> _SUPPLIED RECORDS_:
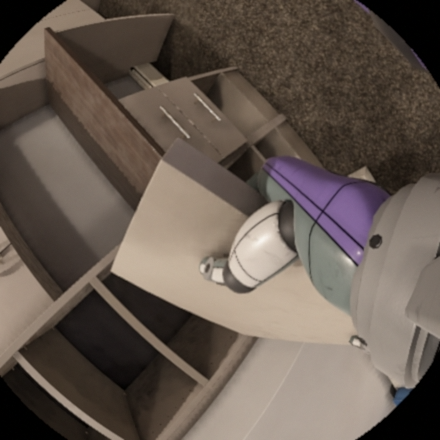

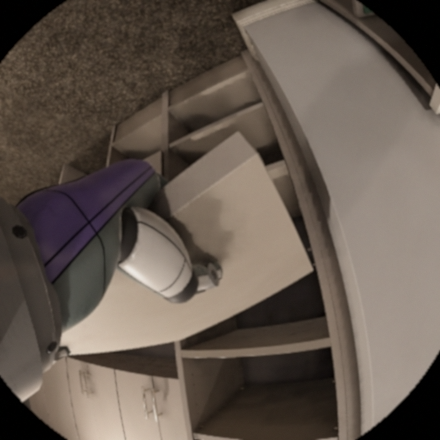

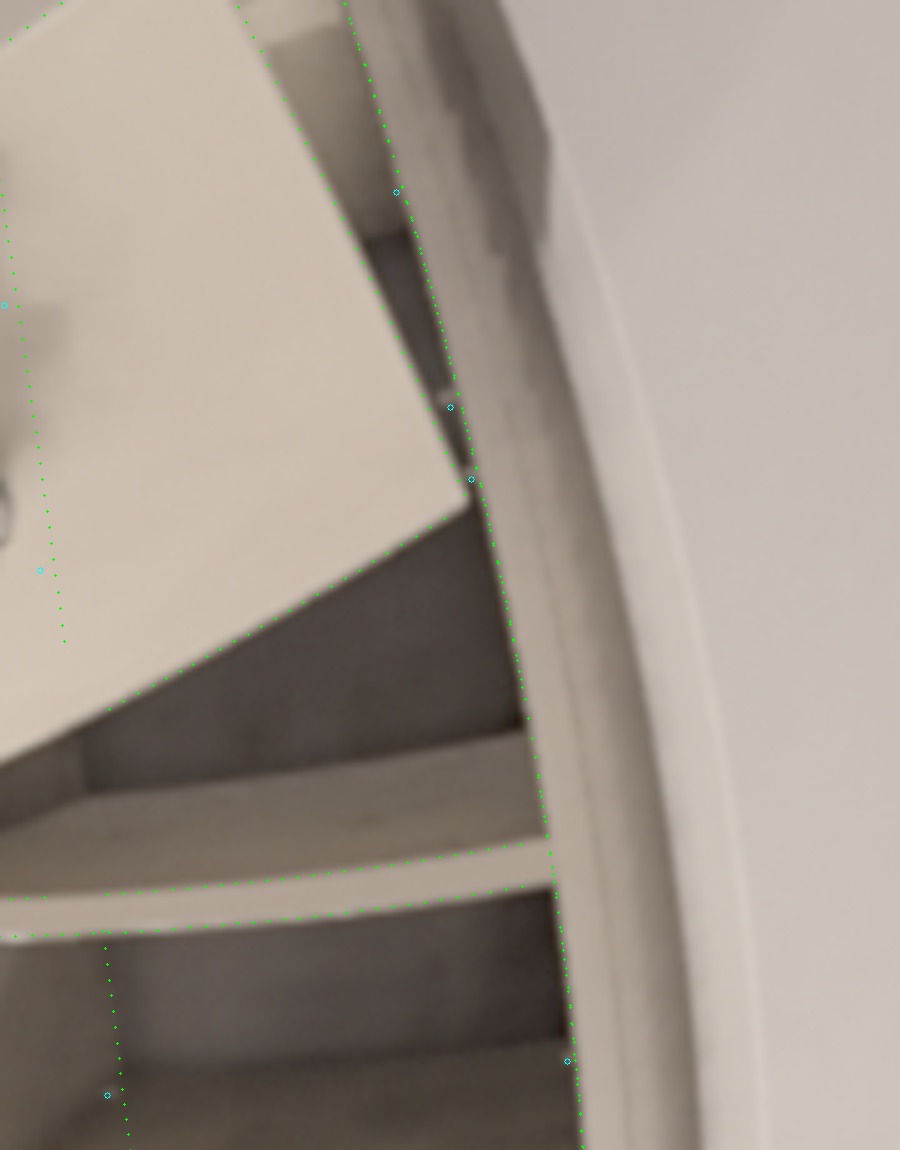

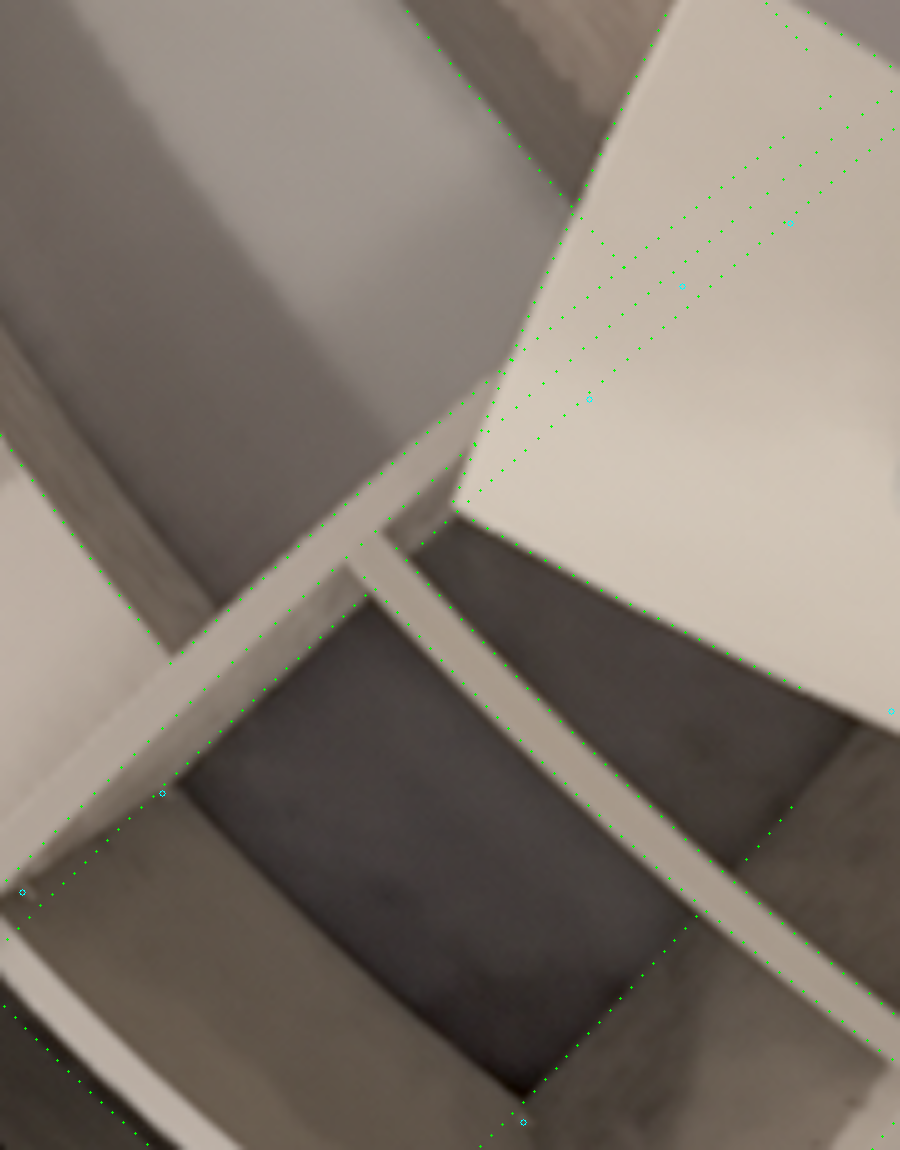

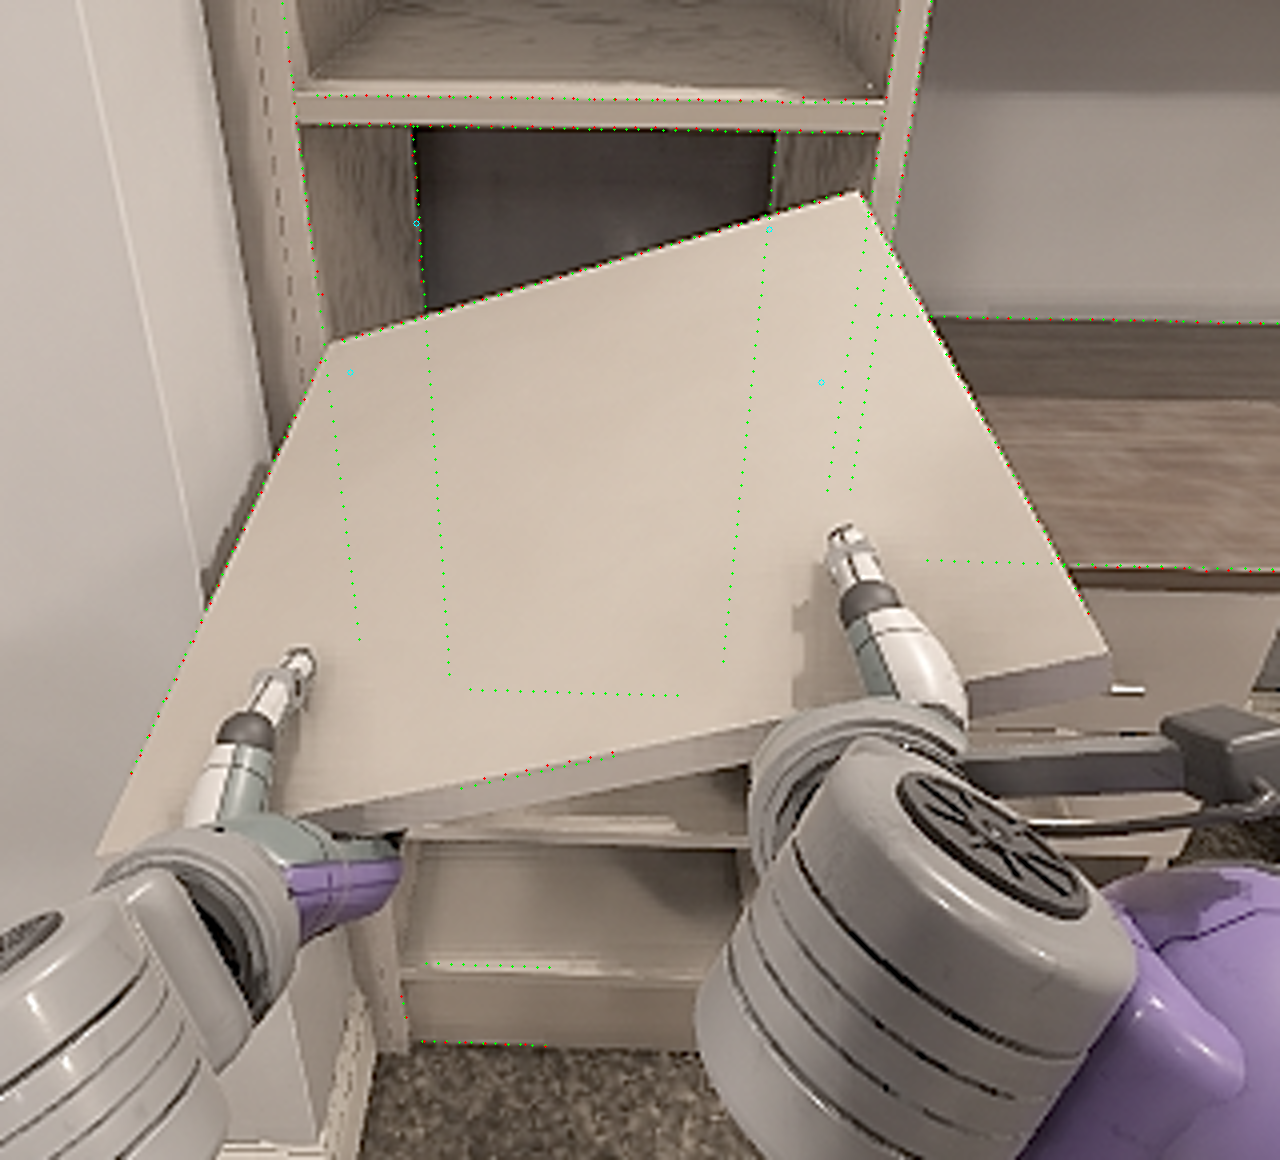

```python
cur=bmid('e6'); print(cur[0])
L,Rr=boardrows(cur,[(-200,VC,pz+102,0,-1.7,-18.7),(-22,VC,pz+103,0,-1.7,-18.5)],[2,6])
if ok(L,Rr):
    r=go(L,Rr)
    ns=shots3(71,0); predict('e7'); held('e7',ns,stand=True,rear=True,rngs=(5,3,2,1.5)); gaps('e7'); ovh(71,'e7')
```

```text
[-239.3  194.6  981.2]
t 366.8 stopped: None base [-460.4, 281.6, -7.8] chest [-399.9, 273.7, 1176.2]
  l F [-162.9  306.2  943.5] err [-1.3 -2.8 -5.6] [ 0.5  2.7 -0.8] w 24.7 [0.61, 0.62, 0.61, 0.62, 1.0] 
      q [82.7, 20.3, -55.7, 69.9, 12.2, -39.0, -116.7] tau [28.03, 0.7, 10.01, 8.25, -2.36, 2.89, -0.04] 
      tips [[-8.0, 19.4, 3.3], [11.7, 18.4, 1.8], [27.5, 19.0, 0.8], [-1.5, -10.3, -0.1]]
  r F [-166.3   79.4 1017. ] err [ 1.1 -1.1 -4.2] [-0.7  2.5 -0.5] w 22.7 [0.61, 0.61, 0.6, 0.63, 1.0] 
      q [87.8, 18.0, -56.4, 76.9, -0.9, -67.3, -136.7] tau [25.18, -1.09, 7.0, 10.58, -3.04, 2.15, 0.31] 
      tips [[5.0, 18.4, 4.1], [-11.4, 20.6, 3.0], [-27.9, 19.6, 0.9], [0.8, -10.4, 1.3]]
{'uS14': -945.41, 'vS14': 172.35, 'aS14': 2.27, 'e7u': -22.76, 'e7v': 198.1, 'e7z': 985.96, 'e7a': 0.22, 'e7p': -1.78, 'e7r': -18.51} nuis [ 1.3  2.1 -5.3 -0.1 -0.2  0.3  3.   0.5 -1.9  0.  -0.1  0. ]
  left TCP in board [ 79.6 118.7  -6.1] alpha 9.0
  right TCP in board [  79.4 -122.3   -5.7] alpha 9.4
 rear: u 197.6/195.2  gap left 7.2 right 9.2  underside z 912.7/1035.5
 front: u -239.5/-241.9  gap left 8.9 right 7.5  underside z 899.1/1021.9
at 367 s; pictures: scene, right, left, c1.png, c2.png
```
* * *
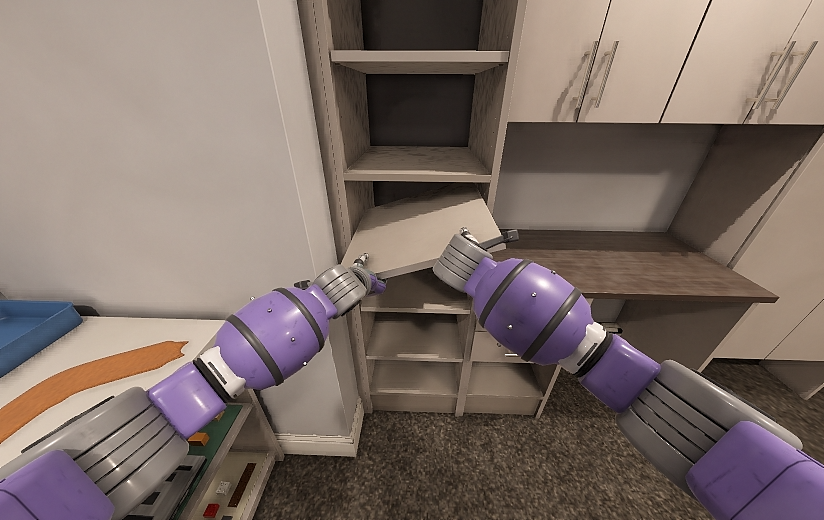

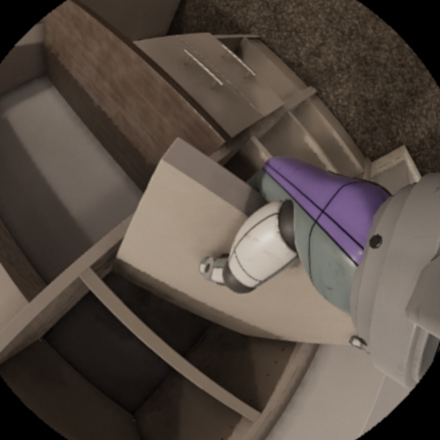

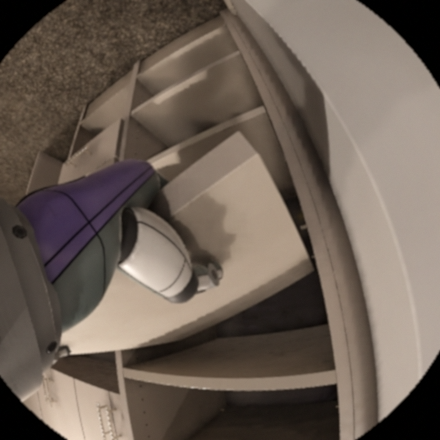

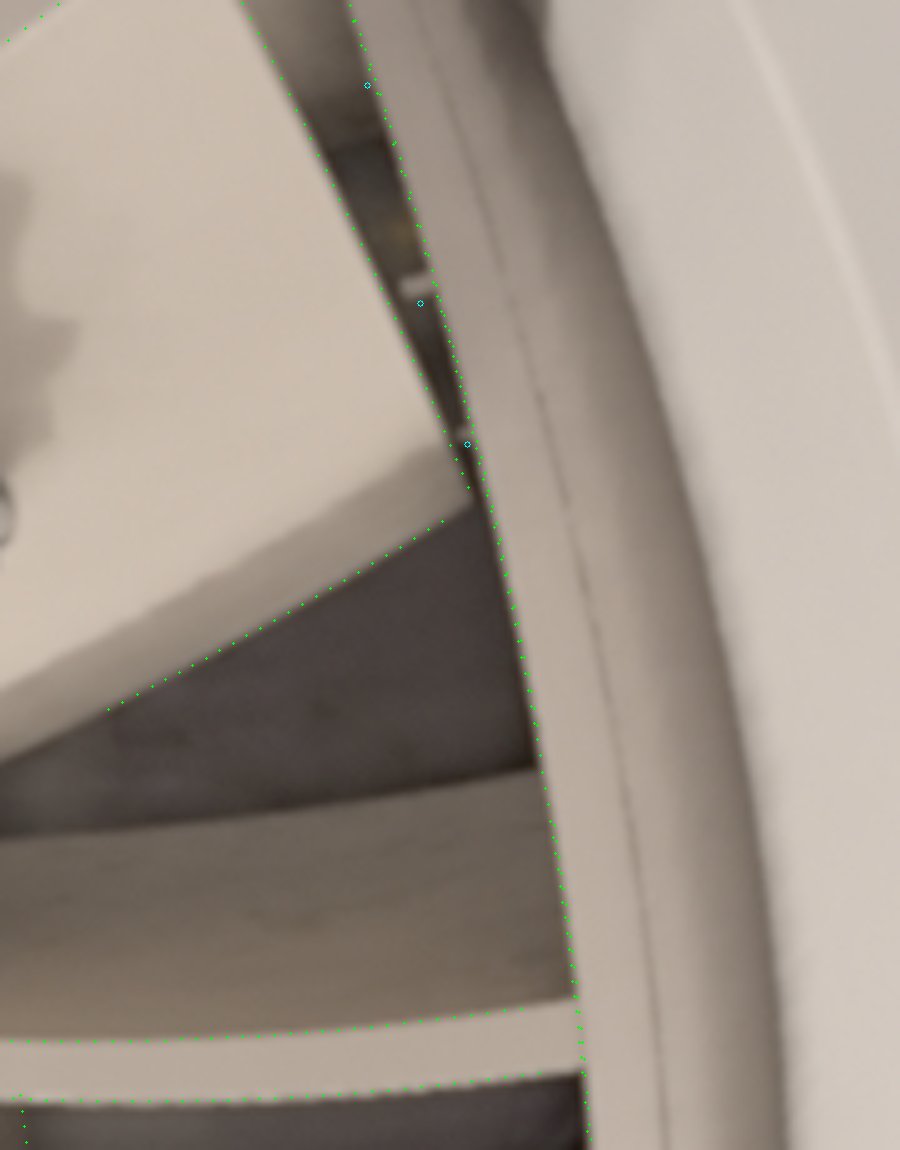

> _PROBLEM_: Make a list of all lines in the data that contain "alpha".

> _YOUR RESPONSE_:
  left TCP in board [ 79.6 118.7  -6.1] alpha 9.0
  right TCP in board [  79.4 -122.3   -5.7] alpha 9.4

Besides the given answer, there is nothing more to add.